It turned out to be the right time to do so. A new particle accelerator had come online in Northern California, near Stanford, and thus not too far away from Caltech. This new accelerator was based on a different technique for exploring strongly interacting particles. Instead of smashing these particles together and seeing what happened, the SLAC machine, as it became known, accelerated electrons on a two-mile-long track and smashed them into nuclei. Since electrons don’t feel the strong force, scientists could interpret their collisions more easily, without the uncertainties of the strong interaction. In this way, they hoped to probe the nucleus just as Ernest Rutherford had done seventy-five years earlier when he discovered the existence of the nucleus by shooting alpha particles at atoms. In the summer of 1968, Feynman decided to visit SLAC during a trip to visit his sister and discover for himself what was happening.

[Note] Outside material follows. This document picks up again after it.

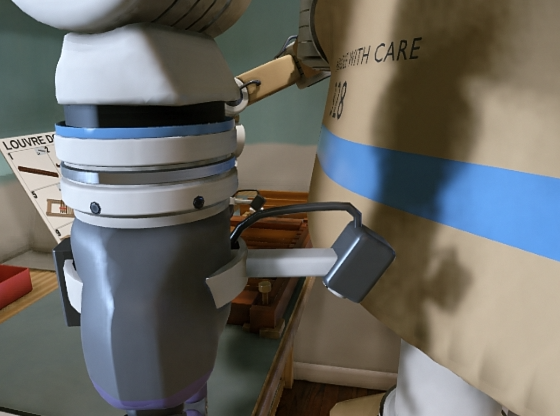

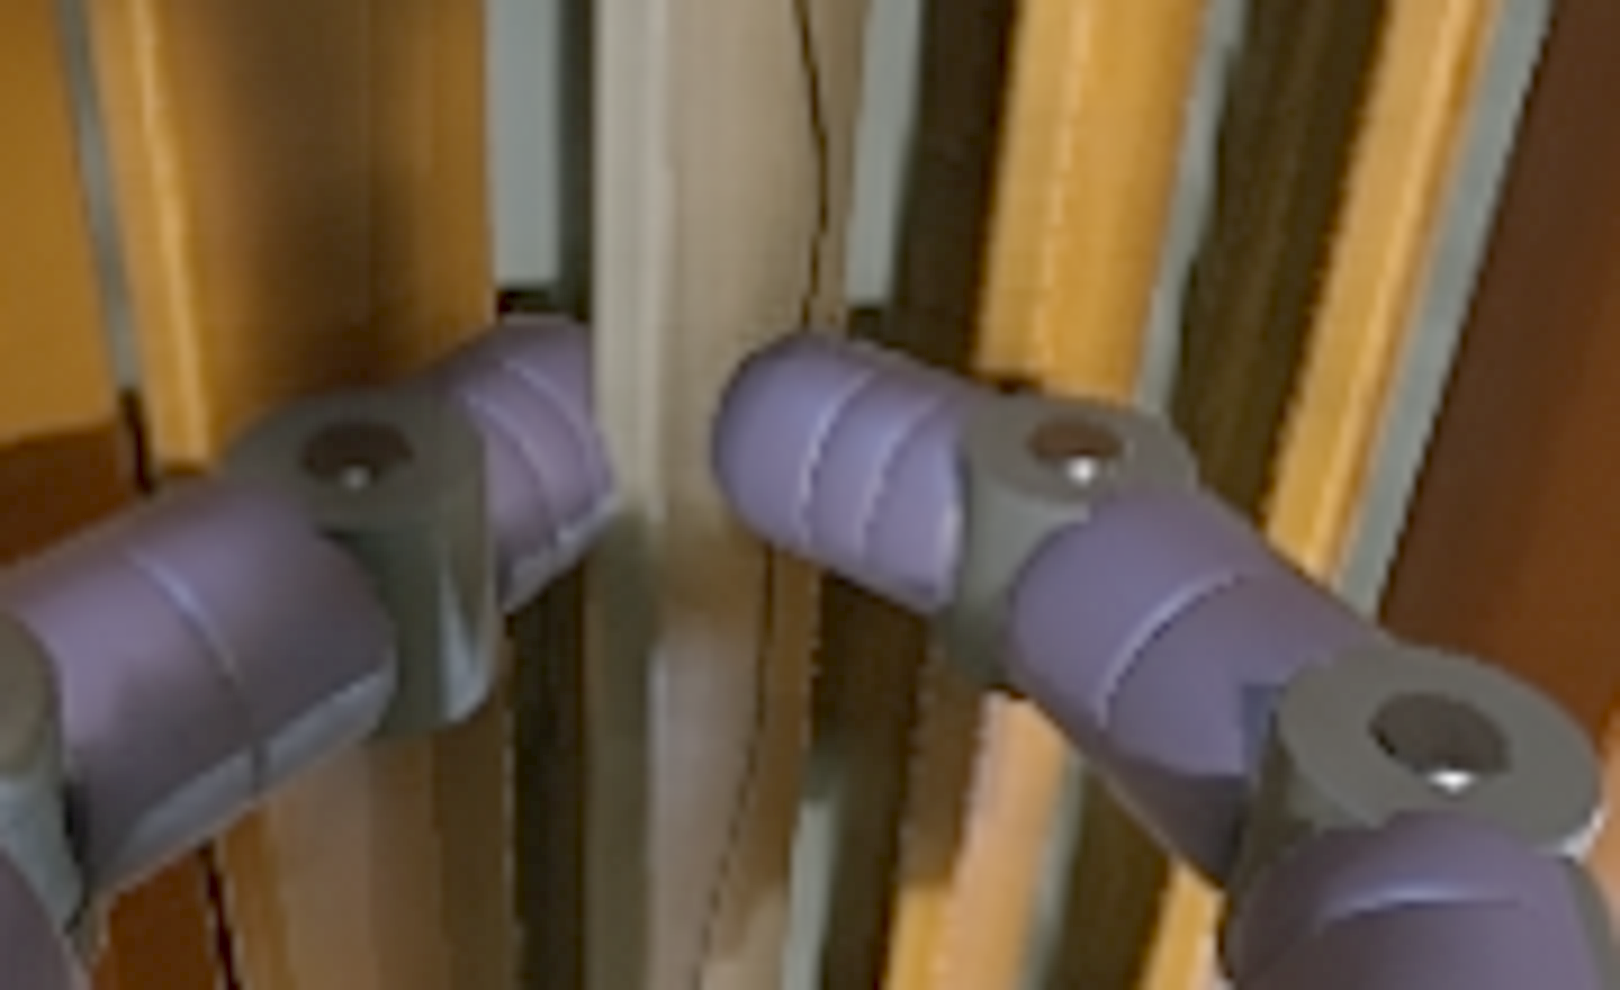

Feynman had already been thinking of how to make sense of the experimental data regarding strongly interacting particles, and I expect that he was influenced by his work on liquid helium. Remember that he had tried to understand how a dense system of atoms and electrons in a liquid could behave at low temperatures as if the atoms were not interacting with each other.

A somewhat similar behavior was suggested by the results of early experiments involving the complex scattering of strongly interacting particles off of each other. In spite of his hesitation to explain the data with some fundamental theory, or maybe because of it, Feynman realized he could explain some general features without recourse to any specific detailed theoretical model. One of the implications of the experimental results was that the collisions mostly took place on the scale of the particles involved, like protons, and not on smaller scales. He reasoned that if the protons had internal constituents, these constituents could not be interacting strongly with each other on smaller scales, or that would have been manifest in the data. Therefore, one could choose to picture strongly interacting particles, or
hadrons
, as they were called, with a simple toy model: a box full of constituents, which he called
partons
, that didn’t interact strongly on small scales but were somehow constrained to remain within the hadrons.

The idea was what we call
phenomenological
—namely, it was just a way to make sense of the data, to see if one could probe for regularities in the morass, in order to get some clues of the underlying physics, just as Feynman’s picture of liquid helium had done. Of course, Feynman was aware of Gell-Mann’s quarks and Zweig’s aces, but he was not trying to produce some grand fundamental understanding of hadrons. Rather he wanted to understand how to extract useful information from experiments and so he made no attempt to connect his parton picture to their particles.